Wednesday, January 11, 2012

New Years Day: the morning after

"on your request, i compile a list
of my top five resolutions for this year
i declined 'cause i decided
that i do not believe in the new year anymore..."

-Los Campesinos

I woke up on New Years Day with a swollen eye and what looked an awful lot like injuries from trying to do a fireman’s spin on a dance floor pole that was not meant for fireman’s spins. I was surprised at how fine I was feeling. I wasn’t sick at all, despite drinking for almost twenty-four hours and watching the sun rise. I celebrated my fine feeling with a mimosa, and later on, a cocktail at the brunch place, Arnold’s, the we walked to with Eleanora and Cesar. Unfortunately, I soon realized that the reason why I wasn’t hungover was because I was still drunk. When the hangover finally hit at 2 PM, I went back to bed.


morning mojitos


breakfast ribs: Cesar and Joseph eat warthog ribs for breakfast. disturbingly, they sing keep singing Pumba's lines from the Lion King's "Hakuna Matata" as they eat.

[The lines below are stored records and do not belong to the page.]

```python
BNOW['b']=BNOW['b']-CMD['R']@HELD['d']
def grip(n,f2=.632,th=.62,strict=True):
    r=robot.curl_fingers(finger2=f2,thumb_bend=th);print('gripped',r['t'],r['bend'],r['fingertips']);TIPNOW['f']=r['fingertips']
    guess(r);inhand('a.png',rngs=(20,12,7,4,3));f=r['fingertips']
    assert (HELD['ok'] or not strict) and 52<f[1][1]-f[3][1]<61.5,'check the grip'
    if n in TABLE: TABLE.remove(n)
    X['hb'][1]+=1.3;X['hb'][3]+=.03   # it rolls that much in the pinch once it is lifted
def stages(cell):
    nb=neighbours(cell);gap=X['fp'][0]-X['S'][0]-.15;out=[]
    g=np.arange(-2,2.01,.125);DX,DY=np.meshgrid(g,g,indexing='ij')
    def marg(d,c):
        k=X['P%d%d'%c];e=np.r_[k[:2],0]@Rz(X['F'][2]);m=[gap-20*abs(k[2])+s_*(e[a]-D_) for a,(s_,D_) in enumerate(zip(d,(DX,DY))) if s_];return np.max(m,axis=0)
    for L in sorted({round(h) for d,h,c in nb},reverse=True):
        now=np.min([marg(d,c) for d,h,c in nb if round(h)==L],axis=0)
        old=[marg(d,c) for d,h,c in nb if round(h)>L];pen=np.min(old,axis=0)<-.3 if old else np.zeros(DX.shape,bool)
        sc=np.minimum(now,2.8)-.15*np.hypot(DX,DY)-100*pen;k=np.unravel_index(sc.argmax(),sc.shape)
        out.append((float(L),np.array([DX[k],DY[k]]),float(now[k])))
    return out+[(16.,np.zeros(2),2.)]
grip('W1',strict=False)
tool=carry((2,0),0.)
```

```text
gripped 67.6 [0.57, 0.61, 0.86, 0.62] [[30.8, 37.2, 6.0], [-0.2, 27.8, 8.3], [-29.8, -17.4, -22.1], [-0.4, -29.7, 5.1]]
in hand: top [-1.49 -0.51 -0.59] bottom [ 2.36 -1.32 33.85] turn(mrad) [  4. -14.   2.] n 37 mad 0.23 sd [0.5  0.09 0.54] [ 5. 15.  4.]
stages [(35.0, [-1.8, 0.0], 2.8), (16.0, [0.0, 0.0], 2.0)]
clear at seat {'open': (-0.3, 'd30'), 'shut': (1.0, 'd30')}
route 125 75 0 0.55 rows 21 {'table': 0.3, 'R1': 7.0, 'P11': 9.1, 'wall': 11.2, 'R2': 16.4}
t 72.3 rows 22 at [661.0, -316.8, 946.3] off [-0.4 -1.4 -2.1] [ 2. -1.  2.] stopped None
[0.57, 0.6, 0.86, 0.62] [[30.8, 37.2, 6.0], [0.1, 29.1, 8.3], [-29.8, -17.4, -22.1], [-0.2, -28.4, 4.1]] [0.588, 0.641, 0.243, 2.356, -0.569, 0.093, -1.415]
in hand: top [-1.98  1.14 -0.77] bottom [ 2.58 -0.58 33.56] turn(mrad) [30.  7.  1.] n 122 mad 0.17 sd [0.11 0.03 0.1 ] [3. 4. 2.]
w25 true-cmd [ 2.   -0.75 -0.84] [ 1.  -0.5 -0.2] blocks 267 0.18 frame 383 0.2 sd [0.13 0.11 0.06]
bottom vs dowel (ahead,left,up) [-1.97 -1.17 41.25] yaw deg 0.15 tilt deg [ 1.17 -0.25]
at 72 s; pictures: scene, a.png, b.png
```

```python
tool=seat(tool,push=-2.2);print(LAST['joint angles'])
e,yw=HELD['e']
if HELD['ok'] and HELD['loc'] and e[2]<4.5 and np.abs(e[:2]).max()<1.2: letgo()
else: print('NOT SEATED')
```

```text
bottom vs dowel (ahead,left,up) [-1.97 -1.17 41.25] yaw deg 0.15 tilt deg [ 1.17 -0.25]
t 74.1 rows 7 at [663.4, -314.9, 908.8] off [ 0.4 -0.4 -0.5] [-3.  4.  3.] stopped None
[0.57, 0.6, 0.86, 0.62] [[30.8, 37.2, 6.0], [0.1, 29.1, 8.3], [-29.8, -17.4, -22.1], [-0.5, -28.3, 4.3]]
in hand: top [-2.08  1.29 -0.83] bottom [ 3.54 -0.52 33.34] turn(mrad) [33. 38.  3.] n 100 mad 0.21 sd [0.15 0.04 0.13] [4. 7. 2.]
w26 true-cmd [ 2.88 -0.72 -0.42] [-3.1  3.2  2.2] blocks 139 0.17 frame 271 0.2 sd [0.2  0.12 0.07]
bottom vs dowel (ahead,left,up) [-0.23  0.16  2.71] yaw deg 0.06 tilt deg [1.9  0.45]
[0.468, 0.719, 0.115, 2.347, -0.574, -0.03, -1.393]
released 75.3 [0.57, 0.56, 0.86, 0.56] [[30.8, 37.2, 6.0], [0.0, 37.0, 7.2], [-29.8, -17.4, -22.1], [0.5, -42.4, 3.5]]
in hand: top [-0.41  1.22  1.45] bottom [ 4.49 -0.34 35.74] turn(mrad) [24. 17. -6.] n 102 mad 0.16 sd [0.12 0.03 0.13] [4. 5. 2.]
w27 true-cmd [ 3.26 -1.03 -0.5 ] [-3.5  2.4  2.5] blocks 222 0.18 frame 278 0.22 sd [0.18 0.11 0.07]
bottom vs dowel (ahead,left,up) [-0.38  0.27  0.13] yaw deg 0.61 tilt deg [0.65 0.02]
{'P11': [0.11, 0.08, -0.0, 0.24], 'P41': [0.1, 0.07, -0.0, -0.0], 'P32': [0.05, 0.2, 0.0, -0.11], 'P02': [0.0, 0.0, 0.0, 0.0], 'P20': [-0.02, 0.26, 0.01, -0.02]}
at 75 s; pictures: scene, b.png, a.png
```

By the time I had slept it off, it was dinner time. Dean had wanted to go check out a gay burger joint called Beefcakes in Greenpoint. I think it is a brilliant concept. Glitter and burgers. Milkshakes and men in tank tops. Unfortunately, Dean was nowhere in sight and not answering any of our calls. We decided to go without him, with Joseph obliging us as the group’s only straight male once again. When we showed up at the Beefcakes, we found that Dean had not only decided to go to the restaurant without letting us know, but had also take our reservations that were under our name. We had to find new seats. This is typical Dean. I was not impressed.

Beefcakes was bumping, busy with burger eaters and waiters who were all incredibly in shape. Our table of girls (plus Joseph and Dean) had more females than all of other tables in the restaurant combined. The place was decorated with with a pink theme of fuzzy cowboy hats, feather boas, and general festivity. The menu offered items like Brokeback Burger, Macho Nachos, and an All "Gay" Breakfast. It also offered a body shot off the waiter of your choice for 200 rand. I did not take up this offer.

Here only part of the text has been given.